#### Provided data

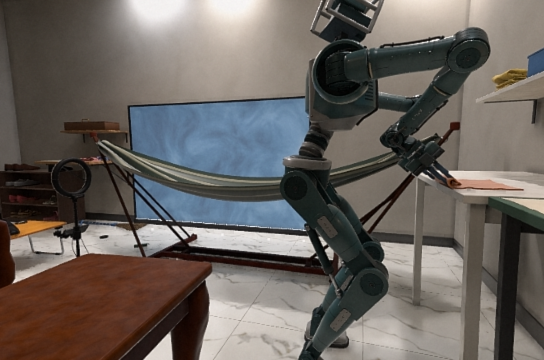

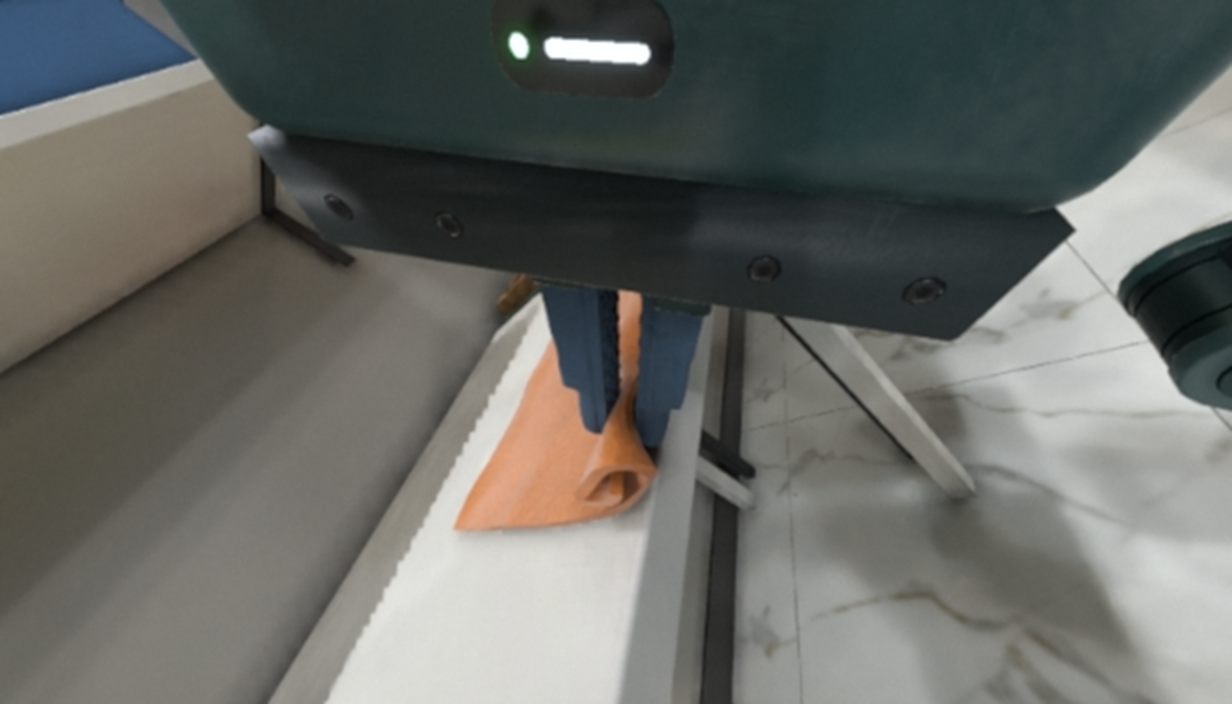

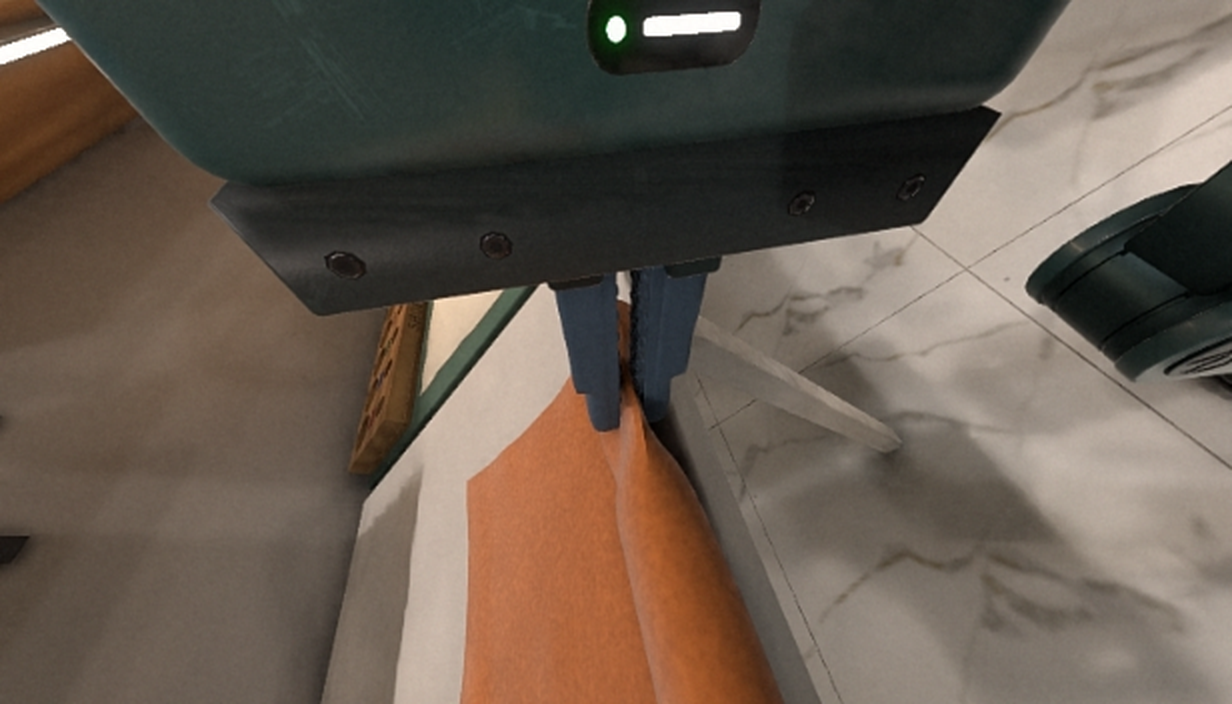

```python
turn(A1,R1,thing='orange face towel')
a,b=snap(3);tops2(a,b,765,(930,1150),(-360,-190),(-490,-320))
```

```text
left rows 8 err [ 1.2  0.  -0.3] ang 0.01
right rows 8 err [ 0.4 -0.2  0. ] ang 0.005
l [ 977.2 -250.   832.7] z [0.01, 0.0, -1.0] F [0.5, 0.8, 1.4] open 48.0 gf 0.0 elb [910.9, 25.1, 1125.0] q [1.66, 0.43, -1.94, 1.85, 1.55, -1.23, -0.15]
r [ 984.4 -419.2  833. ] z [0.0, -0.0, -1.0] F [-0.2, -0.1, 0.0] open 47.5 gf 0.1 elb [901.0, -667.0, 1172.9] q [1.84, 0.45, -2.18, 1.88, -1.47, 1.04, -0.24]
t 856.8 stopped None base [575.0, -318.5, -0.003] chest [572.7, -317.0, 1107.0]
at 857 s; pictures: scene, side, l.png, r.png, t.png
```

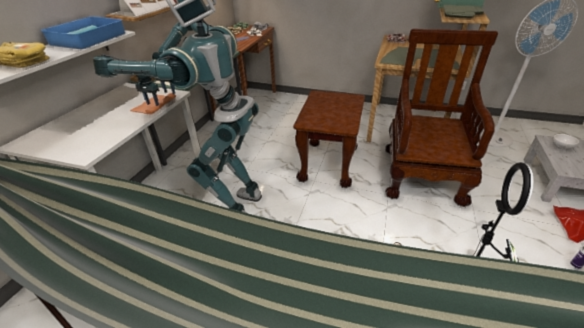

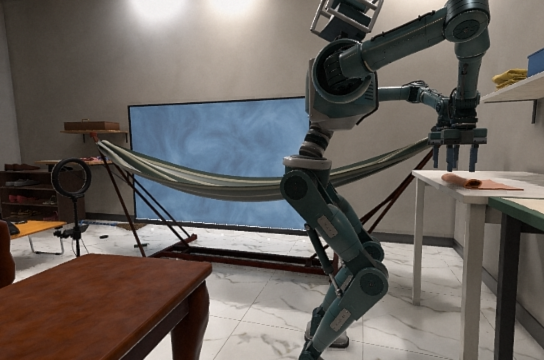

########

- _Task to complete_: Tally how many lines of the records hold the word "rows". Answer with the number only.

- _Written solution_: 2